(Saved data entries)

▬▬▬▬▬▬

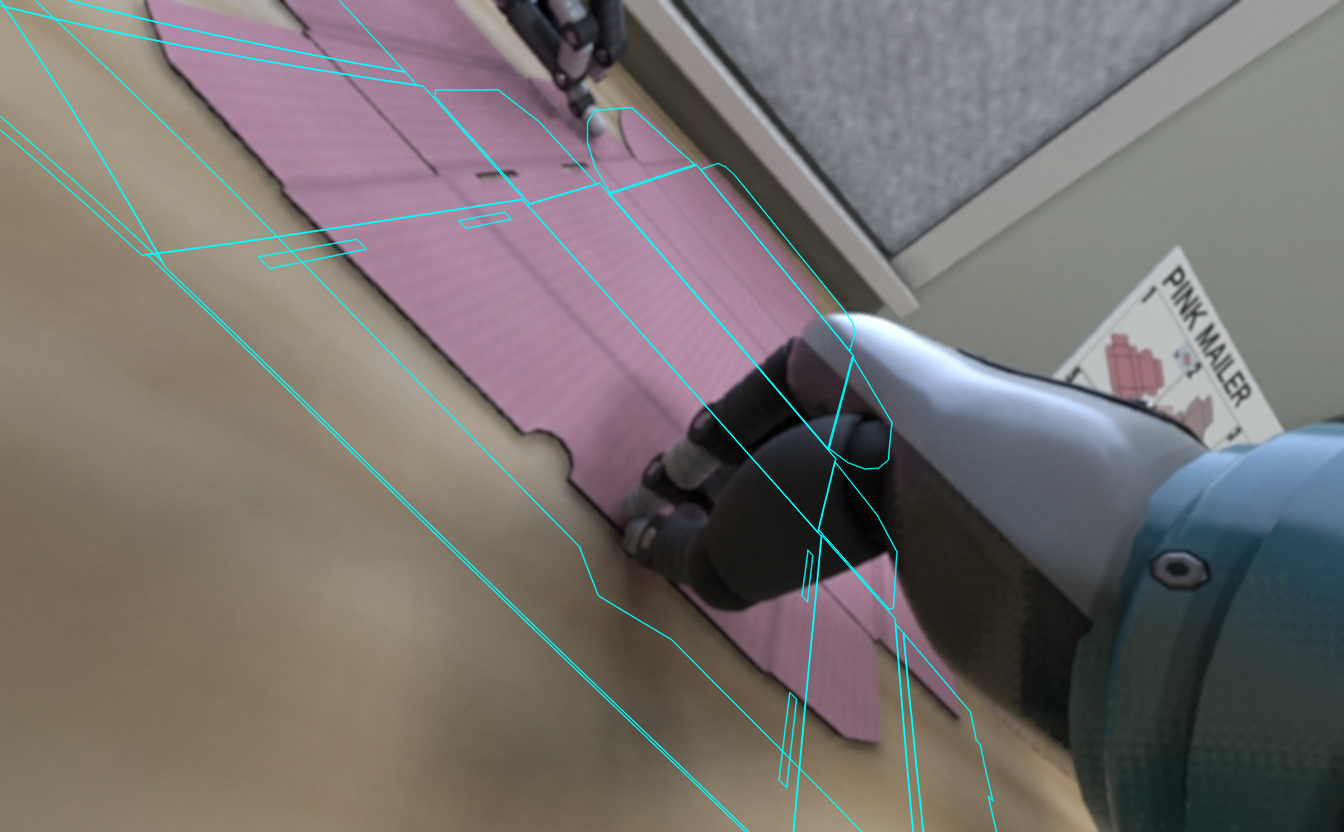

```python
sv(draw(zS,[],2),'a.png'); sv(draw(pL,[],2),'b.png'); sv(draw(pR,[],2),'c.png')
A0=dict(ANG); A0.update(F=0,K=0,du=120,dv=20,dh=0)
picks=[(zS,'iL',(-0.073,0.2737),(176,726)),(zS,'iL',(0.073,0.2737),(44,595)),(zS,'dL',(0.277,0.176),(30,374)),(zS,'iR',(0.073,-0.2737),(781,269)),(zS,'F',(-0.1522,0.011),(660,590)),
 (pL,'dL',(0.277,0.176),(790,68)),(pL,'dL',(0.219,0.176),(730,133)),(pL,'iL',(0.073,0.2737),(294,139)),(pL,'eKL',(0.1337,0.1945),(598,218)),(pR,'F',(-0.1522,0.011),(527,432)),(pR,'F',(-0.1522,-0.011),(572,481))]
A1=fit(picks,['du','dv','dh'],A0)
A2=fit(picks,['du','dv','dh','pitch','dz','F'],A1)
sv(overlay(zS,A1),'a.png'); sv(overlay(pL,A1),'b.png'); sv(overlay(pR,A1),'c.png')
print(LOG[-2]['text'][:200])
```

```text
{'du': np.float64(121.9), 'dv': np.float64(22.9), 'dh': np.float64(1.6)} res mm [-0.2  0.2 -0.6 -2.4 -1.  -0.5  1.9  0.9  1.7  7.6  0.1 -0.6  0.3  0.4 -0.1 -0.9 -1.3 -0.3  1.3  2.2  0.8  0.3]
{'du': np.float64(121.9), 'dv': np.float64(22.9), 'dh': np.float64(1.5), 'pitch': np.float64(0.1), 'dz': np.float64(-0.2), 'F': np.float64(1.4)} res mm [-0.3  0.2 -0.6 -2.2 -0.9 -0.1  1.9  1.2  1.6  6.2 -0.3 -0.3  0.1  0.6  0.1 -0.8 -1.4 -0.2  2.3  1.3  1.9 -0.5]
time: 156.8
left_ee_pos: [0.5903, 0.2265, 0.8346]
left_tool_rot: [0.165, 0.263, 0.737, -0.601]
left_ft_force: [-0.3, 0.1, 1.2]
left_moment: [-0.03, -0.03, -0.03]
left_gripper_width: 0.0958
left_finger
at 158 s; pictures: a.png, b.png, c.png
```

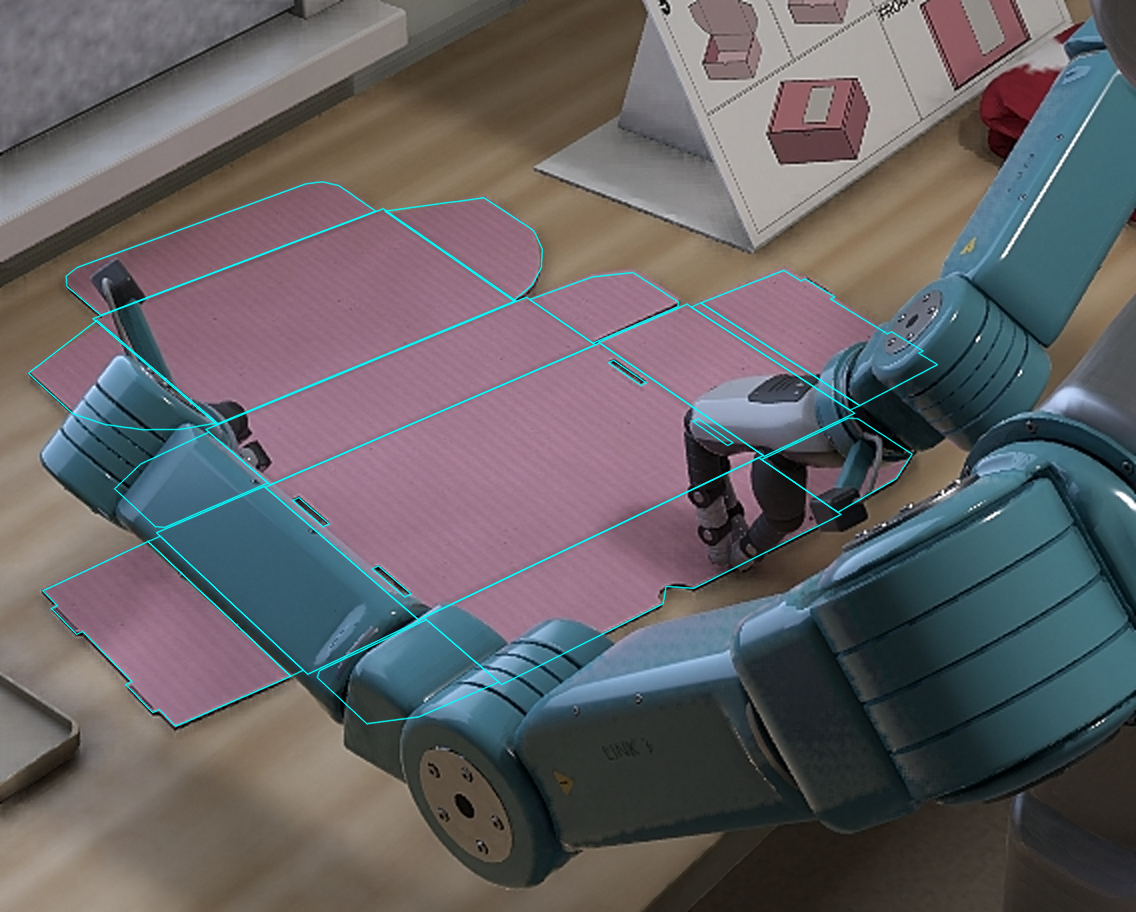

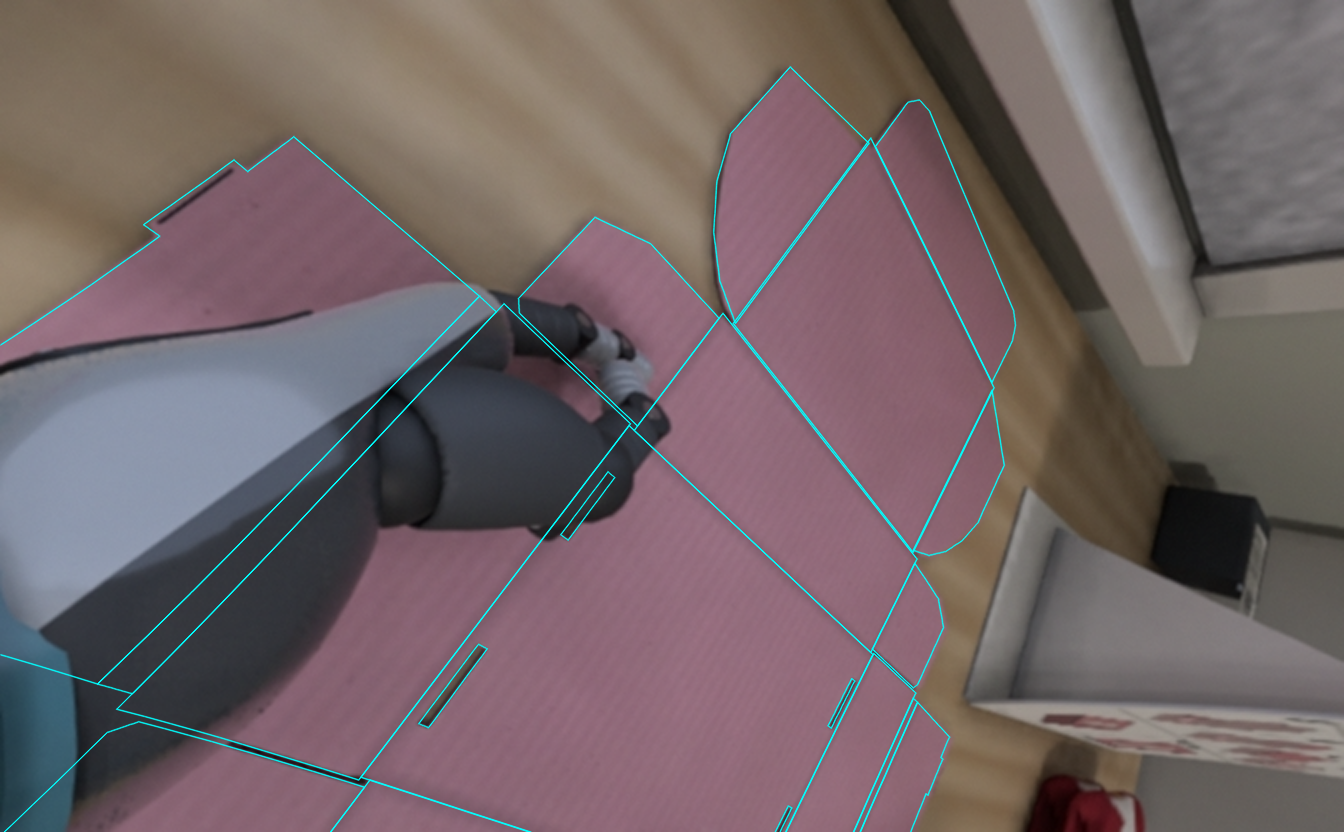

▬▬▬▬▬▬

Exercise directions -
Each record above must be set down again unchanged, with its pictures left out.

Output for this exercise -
```python
sv(draw(zS,[],2),'a.png'); sv(draw(pL,[],2),'b.png'); sv(draw(pR,[],2),'c.png')
A0=dict(ANG); A0.update(F=0,K=0,du=120,dv=20,dh=0)
picks=[(zS,'iL',(-0.073,0.2737),(176,726)),(zS,'iL',(0.073,0.2737),(44,595)),(zS,'dL',(0.277,0.176),(30,374)),(zS,'iR',(0.073,-0.2737),(781,269)),(zS,'F',(-0.1522,0.011),(660,590)),
 (pL,'dL',(0.277,0.176),(790,68)),(pL,'dL',(0.219,0.176),(730,133)),(pL,'iL',(0.073,0.2737),(294,139)),(pL,'eKL',(0.1337,0.1945),(598,218)),(pR,'F',(-0.1522,0.011),(527,432)),(pR,'F',(-0.1522,-0.011),(572,481))]
A1=fit(picks,['du','dv','dh'],A0)
A2=fit(picks,['du','dv','dh','pitch','dz','F'],A1)
sv(overlay(zS,A1),'a.png'); sv(overlay(pL,A1),'b.png'); sv(overlay(pR,A1),'c.png')
print(LOG[-2]['text'][:200])
```

```text
{'du': np.float64(121.9), 'dv': np.float64(22.9), 'dh': np.float64(1.6)} res mm [-0.2  0.2 -0.6 -2.4 -1.  -0.5  1.9  0.9  1.7  7.6  0.1 -0.6  0.3  0.4 -0.1 -0.9 -1.3 -0.3  1.3  2.2  0.8  0.3]
{'du': np.float64(121.9), 'dv': np.float64(22.9), 'dh': np.float64(1.5), 'pitch': np.float64(0.1), 'dz': np.float64(-0.2), 'F': np.float64(1.4)} res mm [-0.3  0.2 -0.6 -2.2 -0.9 -0.1  1.9  1.2  1.6  6.2 -0.3 -0.3  0.1  0.6  0.1 -0.8 -1.4 -0.2  2.3  1.3  1.9 -0.5]
time: 156.8
left_ee_pos: [0.5903, 0.2265, 0.8346]
left_tool_rot: [0.165, 0.263, 0.737, -0.601]
left_ft_force: [-0.3, 0.1, 1.2]
left_moment: [-0.03, -0.03, -0.03]
left_gripper_width: 0.0958
left_finger
at 158 s; pictures: a.png, b.png, c.png
```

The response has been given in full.